Polarized fluorescence in tryptophan excited by two-photon femtosecond laser pulses

The decay of polarized fluorescence of tryptophan in water-propylene glycol solution two-photon excited by femtosecond laser pulses was explored. Linearly and circularly polarized light in the wavelength band of 385–510 nm was used for excitation. Processing of the experimental fluorescence signals as functions of time and light polarization provided an opportunity to identify two characteristic lifetimes characterizing the fluorescence intensity decay and the rotational diffusion time $\tau_{\mathrm{rot}}$. The spectral dependences of the anisotropy parameter $\Omega$ and anisotropy parameters $r$ for linearly and circularly polarized excitation have been determined. It is shown that the fluorescence temporal dependence is well described by the sum of two exponents with amplitudes $a_1$ and $a_2$ and characteristic times $\tau_ {f 1}$ and $\tau_{f 2}$ at all wavelengths in the studied spectral range.
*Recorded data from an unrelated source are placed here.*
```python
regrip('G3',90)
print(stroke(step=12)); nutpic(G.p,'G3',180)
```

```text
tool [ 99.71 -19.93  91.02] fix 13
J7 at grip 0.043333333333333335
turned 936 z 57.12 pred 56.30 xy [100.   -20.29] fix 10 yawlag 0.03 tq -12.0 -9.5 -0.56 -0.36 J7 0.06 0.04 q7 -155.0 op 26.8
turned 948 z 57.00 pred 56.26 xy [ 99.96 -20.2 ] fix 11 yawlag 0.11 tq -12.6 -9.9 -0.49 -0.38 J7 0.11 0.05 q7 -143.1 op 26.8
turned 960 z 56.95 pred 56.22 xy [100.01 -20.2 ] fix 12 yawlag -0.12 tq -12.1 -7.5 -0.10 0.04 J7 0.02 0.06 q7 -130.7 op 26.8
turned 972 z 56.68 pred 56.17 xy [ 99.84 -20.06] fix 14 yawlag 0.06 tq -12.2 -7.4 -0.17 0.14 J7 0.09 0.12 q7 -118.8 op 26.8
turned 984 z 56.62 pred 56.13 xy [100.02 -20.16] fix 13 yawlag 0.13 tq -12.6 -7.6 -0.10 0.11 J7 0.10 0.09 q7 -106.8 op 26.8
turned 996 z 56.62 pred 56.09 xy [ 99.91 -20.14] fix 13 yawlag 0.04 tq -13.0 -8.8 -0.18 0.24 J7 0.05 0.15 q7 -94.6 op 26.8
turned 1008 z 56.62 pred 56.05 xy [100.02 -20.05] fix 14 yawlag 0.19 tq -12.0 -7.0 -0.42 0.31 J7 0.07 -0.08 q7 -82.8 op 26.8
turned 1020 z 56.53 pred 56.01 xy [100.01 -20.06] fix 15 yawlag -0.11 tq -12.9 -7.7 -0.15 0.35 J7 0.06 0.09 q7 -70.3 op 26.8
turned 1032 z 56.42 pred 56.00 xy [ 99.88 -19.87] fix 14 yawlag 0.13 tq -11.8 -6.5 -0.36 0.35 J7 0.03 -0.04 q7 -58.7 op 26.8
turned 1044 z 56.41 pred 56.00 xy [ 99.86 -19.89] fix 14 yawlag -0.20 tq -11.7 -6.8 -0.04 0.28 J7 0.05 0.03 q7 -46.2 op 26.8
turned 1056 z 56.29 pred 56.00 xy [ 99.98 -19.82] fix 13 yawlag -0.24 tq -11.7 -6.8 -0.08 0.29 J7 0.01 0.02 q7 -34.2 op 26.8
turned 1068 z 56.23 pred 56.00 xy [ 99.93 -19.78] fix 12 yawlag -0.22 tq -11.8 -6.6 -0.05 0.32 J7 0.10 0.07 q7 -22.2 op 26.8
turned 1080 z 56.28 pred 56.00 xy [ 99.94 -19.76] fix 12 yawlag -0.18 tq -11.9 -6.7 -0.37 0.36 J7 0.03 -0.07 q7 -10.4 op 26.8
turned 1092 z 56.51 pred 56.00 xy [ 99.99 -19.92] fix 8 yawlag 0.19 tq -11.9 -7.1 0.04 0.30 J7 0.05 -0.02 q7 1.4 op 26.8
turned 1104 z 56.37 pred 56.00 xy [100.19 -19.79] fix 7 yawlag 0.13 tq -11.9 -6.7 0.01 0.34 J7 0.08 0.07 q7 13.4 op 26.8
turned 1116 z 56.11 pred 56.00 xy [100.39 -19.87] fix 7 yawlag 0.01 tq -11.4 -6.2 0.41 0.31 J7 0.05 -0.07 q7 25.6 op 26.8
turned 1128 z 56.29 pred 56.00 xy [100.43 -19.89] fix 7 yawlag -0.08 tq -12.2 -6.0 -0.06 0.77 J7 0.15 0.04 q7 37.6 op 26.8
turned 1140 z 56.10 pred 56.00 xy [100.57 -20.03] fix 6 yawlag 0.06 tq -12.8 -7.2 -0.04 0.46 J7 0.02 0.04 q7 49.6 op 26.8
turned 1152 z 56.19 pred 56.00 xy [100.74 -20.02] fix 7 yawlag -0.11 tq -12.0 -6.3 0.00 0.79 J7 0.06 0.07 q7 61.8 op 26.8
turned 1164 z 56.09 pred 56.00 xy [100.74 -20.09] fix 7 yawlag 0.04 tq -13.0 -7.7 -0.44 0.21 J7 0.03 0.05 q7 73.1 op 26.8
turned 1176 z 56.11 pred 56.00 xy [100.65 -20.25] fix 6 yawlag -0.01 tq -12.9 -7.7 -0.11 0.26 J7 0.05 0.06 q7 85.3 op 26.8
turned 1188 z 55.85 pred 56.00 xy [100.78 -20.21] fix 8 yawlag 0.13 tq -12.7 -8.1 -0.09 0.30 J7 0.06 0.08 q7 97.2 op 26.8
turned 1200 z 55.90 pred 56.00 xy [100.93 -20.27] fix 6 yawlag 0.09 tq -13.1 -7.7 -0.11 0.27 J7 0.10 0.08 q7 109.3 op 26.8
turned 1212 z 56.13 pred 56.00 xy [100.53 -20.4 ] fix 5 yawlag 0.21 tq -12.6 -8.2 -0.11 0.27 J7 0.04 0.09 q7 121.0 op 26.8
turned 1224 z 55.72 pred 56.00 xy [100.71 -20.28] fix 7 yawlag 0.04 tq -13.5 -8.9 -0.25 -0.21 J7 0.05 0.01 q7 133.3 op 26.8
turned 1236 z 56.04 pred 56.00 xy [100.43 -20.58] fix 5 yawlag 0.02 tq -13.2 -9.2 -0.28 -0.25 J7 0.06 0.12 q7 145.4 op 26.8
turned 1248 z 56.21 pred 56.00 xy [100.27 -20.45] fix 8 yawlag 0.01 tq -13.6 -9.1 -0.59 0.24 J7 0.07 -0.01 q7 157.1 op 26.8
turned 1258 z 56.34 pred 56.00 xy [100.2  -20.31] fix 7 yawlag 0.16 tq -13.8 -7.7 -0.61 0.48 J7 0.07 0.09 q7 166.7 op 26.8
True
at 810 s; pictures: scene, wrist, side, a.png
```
The experimental dependences of parameters $\Omega$, $r$, $\tau_{f 1}$, and $a_2/a_1$ are nontrivial, which indicates the complexity of the excitation relaxation processes. The obtained results can be used for interpretation of the experiments and prove of the theoretical models describing the intensity and polarization of fluorescence of tryptophan molecules in solutions and organic compounds under optical excitation.